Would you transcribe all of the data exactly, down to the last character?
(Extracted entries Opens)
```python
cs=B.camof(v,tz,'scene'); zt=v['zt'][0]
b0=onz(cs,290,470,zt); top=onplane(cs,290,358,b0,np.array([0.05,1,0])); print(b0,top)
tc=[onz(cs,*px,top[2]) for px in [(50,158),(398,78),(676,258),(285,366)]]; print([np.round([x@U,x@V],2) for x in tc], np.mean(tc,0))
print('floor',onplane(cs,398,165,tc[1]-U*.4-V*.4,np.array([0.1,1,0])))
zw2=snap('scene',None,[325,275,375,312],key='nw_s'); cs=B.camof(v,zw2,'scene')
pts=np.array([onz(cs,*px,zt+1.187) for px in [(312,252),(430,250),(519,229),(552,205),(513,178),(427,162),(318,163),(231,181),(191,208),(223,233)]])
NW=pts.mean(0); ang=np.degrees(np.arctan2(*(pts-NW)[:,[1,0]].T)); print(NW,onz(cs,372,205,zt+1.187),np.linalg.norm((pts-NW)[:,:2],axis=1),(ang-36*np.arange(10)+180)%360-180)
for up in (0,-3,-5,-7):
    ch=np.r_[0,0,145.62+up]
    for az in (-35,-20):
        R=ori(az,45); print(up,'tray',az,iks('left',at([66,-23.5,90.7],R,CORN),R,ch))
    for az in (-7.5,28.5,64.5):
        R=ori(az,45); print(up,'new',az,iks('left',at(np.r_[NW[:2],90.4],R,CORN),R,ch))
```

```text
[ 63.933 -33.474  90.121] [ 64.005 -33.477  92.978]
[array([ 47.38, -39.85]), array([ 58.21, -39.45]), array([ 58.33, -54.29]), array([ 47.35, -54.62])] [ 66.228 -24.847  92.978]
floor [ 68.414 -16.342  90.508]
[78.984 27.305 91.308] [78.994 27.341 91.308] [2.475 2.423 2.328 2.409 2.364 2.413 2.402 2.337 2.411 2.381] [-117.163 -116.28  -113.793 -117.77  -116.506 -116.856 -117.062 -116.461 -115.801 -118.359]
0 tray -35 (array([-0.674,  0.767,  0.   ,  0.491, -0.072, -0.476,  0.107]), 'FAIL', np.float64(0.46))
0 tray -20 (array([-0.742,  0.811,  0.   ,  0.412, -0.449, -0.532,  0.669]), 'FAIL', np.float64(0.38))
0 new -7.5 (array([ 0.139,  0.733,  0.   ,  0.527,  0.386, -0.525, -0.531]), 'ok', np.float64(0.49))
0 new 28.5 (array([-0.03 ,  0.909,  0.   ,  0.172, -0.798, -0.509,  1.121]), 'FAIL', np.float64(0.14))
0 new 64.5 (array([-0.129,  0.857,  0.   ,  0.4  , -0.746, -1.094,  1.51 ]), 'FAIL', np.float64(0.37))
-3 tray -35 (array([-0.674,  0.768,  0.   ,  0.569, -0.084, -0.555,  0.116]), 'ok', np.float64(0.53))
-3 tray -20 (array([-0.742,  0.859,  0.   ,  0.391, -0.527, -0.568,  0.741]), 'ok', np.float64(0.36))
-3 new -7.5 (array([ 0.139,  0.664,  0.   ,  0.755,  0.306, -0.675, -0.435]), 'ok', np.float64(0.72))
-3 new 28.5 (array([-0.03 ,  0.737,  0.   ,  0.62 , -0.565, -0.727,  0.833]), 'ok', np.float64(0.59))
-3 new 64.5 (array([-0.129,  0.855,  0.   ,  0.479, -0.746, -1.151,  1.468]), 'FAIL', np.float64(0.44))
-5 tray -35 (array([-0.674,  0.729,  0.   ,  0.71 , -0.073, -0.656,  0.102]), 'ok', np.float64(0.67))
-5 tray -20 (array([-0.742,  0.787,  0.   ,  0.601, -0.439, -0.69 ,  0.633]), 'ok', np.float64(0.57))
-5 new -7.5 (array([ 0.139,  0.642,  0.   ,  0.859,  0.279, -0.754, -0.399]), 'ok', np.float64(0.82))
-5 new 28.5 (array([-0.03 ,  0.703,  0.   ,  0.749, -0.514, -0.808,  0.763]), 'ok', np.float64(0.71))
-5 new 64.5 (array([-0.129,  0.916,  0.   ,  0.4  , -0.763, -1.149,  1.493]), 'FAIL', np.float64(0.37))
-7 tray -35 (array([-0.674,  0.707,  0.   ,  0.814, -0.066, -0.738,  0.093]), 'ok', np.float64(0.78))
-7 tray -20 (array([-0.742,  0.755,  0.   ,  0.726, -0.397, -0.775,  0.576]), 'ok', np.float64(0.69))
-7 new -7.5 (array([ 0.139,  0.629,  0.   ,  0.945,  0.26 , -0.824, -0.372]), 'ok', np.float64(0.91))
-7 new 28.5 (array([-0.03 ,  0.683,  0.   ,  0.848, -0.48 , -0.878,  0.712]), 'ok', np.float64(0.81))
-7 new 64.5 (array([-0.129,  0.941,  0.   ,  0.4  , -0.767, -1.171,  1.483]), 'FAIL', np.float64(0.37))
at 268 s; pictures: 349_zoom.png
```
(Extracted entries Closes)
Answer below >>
```python
cs=B.camof(v,tz,'scene'); zt=v['zt'][0]
b0=onz(cs,290,470,zt); top=onplane(cs,290,358,b0,np.array([0.05,1,0])); print(b0,top)
tc=[onz(cs,*px,top[2]) for px in [(50,158),(398,78),(676,258),(285,366)]]; print([np.round([x@U,x@V],2) for x in tc], np.mean(tc,0))
print('floor',onplane(cs,398,165,tc[1]-U*.4-V*.4,np.array([0.1,1,0])))
zw2=snap('scene',None,[325,275,375,312],key='nw_s'); cs=B.camof(v,zw2,'scene')
pts=np.array([onz(cs,*px,zt+1.187) for px in [(312,252),(430,250),(519,229),(552,205),(513,178),(427,162),(318,163),(231,181),(191,208),(223,233)]])
NW=pts.mean(0); ang=np.degrees(np.arctan2(*(pts-NW)[:,[1,0]].T)); print(NW,onz(cs,372,205,zt+1.187),np.linalg.norm((pts-NW)[:,:2],axis=1),(ang-36*np.arange(10)+180)%360-180)
for up in (0,-3,-5,-7):
    ch=np.r_[0,0,145.62+up]
    for az in (-35,-20):
        R=ori(az,45); print(up,'tray',az,iks('left',at([66,-23.5,90.7],R,CORN),R,ch))
    for az in (-7.5,28.5,64.5):
        R=ori(az,45); print(up,'new',az,iks('left',at(np.r_[NW[:2],90.4],R,CORN),R,ch))
```

```text
[ 63.933 -33.474  90.121] [ 64.005 -33.477  92.978]
[array([ 47.38, -39.85]), array([ 58.21, -39.45]), array([ 58.33, -54.29]), array([ 47.35, -54.62])] [ 66.228 -24.847  92.978]
floor [ 68.414 -16.342  90.508]
[78.984 27.305 91.308] [78.994 27.341 91.308] [2.475 2.423 2.328 2.409 2.364 2.413 2.402 2.337 2.411 2.381] [-117.163 -116.28  -113.793 -117.77  -116.506 -116.856 -117.062 -116.461 -115.801 -118.359]
0 tray -35 (array([-0.674,  0.767,  0.   ,  0.491, -0.072, -0.476,  0.107]), 'FAIL', np.float64(0.46))
0 tray -20 (array([-0.742,  0.811,  0.   ,  0.412, -0.449, -0.532,  0.669]), 'FAIL', np.float64(0.38))
0 new -7.5 (array([ 0.139,  0.733,  0.   ,  0.527,  0.386, -0.525, -0.531]), 'ok', np.float64(0.49))
0 new 28.5 (array([-0.03 ,  0.909,  0.   ,  0.172, -0.798, -0.509,  1.121]), 'FAIL', np.float64(0.14))
0 new 64.5 (array([-0.129,  0.857,  0.   ,  0.4  , -0.746, -1.094,  1.51 ]), 'FAIL', np.float64(0.37))
-3 tray -35 (array([-0.674,  0.768,  0.   ,  0.569, -0.084, -0.555,  0.116]), 'ok', np.float64(0.53))
-3 tray -20 (array([-0.742,  0.859,  0.   ,  0.391, -0.527, -0.568,  0.741]), 'ok', np.float64(0.36))
-3 new -7.5 (array([ 0.139,  0.664,  0.   ,  0.755,  0.306, -0.675, -0.435]), 'ok', np.float64(0.72))
-3 new 28.5 (array([-0.03 ,  0.737,  0.   ,  0.62 , -0.565, -0.727,  0.833]), 'ok', np.float64(0.59))
-3 new 64.5 (array([-0.129,  0.855,  0.   ,  0.479, -0.746, -1.151,  1.468]), 'FAIL', np.float64(0.44))
-5 tray -35 (array([-0.674,  0.729,  0.   ,  0.71 , -0.073, -0.656,  0.102]), 'ok', np.float64(0.67))
-5 tray -20 (array([-0.742,  0.787,  0.   ,  0.601, -0.439, -0.69 ,  0.633]), 'ok', np.float64(0.57))
-5 new -7.5 (array([ 0.139,  0.642,  0.   ,  0.859,  0.279, -0.754, -0.399]), 'ok', np.float64(0.82))
-5 new 28.5 (array([-0.03 ,  0.703,  0.   ,  0.749, -0.514, -0.808,  0.763]), 'ok', np.float64(0.71))
-5 new 64.5 (array([-0.129,  0.916,  0.   ,  0.4  , -0.763, -1.149,  1.493]), 'FAIL', np.float64(0.37))
-7 tray -35 (array([-0.674,  0.707,  0.   ,  0.814, -0.066, -0.738,  0.093]), 'ok', np.float64(0.78))
-7 tray -20 (array([-0.742,  0.755,  0.   ,  0.726, -0.397, -0.775,  0.576]), 'ok', np.float64(0.69))
-7 new -7.5 (array([ 0.139,  0.629,  0.   ,  0.945,  0.26 , -0.824, -0.372]), 'ok', np.float64(0.91))
-7 new 28.5 (array([-0.03 ,  0.683,  0.   ,  0.848, -0.48 , -0.878,  0.712]), 'ok', np.float64(0.81))
-7 new 64.5 (array([-0.129,  0.941,  0.   ,  0.4  , -0.767, -1.171,  1.483]), 'FAIL', np.float64(0.37))
at 268 s; pictures: 349_zoom.png
```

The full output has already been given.